As she waited for me to get out of my meeting she overheard the nurses talking about what a big liar I was, that I wasn’t a chaplain and I’d never been trained in a psych hospital. I was just lying. She stepped up to the nurses’ station and proceeded to inform them that I was everything that I’d stated and that if she heard any more conversations like she’d just listened to she would report them for unprofessional behavior. She said they all ran off into the conference room behind the station and hid!
Thanks for sharing your experience. You are absolutely correct in your observations of our present situation. When I got out of the hospital I found a job four days later.

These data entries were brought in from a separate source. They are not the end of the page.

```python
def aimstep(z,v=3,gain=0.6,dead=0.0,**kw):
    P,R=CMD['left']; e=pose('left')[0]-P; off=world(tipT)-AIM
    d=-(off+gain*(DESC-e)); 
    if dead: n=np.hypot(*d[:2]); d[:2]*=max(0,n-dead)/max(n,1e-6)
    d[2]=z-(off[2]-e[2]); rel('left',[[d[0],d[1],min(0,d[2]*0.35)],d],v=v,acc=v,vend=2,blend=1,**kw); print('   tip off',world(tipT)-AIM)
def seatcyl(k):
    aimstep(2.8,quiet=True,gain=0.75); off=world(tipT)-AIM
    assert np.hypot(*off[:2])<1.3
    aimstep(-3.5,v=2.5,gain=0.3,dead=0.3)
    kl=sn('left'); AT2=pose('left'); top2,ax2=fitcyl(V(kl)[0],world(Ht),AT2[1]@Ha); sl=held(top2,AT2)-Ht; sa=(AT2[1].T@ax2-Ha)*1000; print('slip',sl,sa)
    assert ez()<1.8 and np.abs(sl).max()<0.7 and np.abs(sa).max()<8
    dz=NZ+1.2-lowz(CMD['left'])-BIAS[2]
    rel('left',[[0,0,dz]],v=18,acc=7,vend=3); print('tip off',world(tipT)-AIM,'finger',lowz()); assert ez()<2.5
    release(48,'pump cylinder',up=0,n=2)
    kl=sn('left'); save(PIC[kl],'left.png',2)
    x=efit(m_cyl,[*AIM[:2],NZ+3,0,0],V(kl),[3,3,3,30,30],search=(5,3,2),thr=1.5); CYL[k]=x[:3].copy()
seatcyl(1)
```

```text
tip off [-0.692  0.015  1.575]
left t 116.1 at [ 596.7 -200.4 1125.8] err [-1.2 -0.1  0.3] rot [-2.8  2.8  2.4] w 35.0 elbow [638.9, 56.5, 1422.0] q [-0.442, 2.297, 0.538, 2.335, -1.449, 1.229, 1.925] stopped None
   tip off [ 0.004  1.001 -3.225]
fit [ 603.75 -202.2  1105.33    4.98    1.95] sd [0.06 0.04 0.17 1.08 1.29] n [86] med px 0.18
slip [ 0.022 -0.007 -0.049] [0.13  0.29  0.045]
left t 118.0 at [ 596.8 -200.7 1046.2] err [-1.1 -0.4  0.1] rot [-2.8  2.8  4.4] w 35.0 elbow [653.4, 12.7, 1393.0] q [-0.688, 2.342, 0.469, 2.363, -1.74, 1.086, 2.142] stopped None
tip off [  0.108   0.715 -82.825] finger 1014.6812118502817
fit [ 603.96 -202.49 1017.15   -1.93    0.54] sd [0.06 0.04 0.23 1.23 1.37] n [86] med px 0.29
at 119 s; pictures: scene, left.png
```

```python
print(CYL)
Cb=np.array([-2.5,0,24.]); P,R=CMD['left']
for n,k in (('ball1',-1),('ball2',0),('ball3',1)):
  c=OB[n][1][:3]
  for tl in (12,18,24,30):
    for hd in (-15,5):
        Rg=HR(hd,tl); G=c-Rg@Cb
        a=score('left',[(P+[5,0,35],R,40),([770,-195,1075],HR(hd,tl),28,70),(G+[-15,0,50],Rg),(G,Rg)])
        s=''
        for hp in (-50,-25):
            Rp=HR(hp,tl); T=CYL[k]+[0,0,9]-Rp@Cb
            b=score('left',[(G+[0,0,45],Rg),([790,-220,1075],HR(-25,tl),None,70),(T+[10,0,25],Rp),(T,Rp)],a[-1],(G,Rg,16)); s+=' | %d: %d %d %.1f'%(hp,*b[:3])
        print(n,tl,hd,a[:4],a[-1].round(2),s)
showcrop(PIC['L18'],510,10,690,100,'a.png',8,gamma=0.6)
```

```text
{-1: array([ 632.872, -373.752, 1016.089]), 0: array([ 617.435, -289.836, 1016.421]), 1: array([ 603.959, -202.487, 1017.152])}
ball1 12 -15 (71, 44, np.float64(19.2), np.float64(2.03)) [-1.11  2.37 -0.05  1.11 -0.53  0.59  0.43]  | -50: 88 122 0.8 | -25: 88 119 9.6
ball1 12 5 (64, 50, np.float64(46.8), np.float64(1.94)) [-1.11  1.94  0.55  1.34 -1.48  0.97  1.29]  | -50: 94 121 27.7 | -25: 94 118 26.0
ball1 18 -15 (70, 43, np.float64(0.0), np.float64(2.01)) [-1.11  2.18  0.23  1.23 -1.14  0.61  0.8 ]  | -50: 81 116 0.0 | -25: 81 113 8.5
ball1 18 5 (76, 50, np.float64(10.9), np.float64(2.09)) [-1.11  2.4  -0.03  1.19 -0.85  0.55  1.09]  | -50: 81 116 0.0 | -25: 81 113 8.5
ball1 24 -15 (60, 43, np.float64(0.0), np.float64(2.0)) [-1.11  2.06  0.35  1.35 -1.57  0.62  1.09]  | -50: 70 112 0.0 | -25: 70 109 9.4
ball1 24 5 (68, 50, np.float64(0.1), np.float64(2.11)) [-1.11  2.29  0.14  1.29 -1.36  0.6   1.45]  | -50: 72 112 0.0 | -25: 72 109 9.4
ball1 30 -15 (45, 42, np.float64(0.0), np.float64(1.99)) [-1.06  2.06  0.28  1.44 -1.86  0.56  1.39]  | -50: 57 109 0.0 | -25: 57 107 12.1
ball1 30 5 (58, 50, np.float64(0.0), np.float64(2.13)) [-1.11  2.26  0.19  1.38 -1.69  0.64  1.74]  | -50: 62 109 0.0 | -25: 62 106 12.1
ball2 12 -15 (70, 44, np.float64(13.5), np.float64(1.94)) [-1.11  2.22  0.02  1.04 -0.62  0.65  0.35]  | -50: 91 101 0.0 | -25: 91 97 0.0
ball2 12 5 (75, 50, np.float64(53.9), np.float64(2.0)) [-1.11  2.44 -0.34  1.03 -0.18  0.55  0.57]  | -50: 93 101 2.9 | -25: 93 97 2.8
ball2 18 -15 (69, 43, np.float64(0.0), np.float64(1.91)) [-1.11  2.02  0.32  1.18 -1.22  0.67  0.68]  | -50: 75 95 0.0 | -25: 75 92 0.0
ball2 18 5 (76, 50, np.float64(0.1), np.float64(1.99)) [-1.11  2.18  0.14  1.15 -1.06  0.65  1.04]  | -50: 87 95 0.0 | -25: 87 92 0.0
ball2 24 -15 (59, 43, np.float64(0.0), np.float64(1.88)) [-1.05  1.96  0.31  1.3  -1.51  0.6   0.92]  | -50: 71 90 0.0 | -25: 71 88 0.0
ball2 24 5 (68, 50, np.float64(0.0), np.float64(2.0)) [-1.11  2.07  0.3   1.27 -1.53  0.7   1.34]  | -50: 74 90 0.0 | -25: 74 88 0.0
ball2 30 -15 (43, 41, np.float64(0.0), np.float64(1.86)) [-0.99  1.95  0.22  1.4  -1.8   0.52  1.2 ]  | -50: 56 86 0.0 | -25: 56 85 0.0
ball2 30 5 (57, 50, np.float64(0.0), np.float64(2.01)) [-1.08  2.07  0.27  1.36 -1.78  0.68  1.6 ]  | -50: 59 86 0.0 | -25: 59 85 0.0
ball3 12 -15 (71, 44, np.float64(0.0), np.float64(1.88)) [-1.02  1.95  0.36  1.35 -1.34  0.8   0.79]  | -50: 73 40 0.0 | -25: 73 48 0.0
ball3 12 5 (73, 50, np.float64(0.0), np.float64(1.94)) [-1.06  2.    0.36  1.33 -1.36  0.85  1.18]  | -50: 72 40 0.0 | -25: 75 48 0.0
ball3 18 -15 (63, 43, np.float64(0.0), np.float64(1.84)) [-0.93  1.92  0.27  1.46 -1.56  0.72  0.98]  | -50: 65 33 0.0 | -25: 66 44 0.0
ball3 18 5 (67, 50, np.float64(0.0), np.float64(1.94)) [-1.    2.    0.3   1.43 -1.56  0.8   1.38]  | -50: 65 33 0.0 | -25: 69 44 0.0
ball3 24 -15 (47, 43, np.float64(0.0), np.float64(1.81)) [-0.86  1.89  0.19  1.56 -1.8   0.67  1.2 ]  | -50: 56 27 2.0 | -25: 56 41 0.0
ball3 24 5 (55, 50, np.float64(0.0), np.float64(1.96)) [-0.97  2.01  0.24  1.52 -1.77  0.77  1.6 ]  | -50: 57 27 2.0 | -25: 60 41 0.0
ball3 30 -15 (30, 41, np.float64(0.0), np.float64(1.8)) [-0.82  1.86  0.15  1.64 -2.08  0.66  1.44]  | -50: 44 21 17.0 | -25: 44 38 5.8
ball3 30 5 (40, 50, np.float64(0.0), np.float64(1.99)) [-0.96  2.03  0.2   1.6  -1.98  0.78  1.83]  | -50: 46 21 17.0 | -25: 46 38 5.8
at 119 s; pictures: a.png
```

The manager who hired me asked about the gap of time in my work history and I was very frank with him about having been in the hospital. He hired me anyway but told me that I’d be wise to never let any others know what I’d shared with him. He was truly enlightened but he felt that he was not the average manager out their in job land.
One more little story and then I’ll quit! I know a woman therapist who has been hospitalized numerous times. She’s a delightful person, well educated like yourself and very personable. She shared that during one of her hospitalizations she made a statement on the unit where she was held that her father was a doctor. A psychiatrist overheard her remark and shouted at her “That’s a lie!” Her response was “What, that I had a father or that he was a doctor?!”
Great points. Stigma is a powerful blinder.
The irony is that we are endlessly told that with knowledge stigma will be eradicated yet it is practitioners and those in the medical field who often have the most prejudiced views of consumers.
I agree with Stephen. Part of the reason that we still have pharma-centric approaches is because of the stigma. People are not actually allowed freedom of choice in terms of medication, because the pernicious stigma questions their judgement.
Too rarely are the outcomes fostered by mental health programs given the slightest consideration. Wayne should be congratulated for considering the outcomes for this program, possible causes, and remedies. And it made me think back ….
In 2006 I attended a presentation given by two representatives of an employment program for consumers. I asked about outcomes. I was presented with the usual annecdotes, “Let us tell you about Billy ……” but pressed on as I sought information on outcomes as a whole.
After several months this program which had received almost $3 million to date provided the following:
# of consumers who received direct services: 871
# of consumers who got jobs (includes full-time, part-time, volunteer): 307
# of consumers who stopped receiving SSD/I because of employment: 14
# of consumers who were still working at 3 month follow-up: 242
It was never made clear how many individuals were actually working full or part time at competitive wages. That fourteen individuals had likely met the SGA standard ($860 monthly in 2006) at some point was cold comfort where 871 consumers had invested themselves in this program.
This may surprising – but in my experience, those outcomes would qualify that program as top notch. Most supported employment programs I’m familiar with report much lower percentages.
In fact, the program I cited won an award.
I just wish that programs of all stripes wouldn’t broadly represent outcomes that are evidenced narrowly. The community at large is left with impression that consumers afforded every opportunity and resource for success generally fail. (This is similar to when we failed our medications which were always safer and more effective.)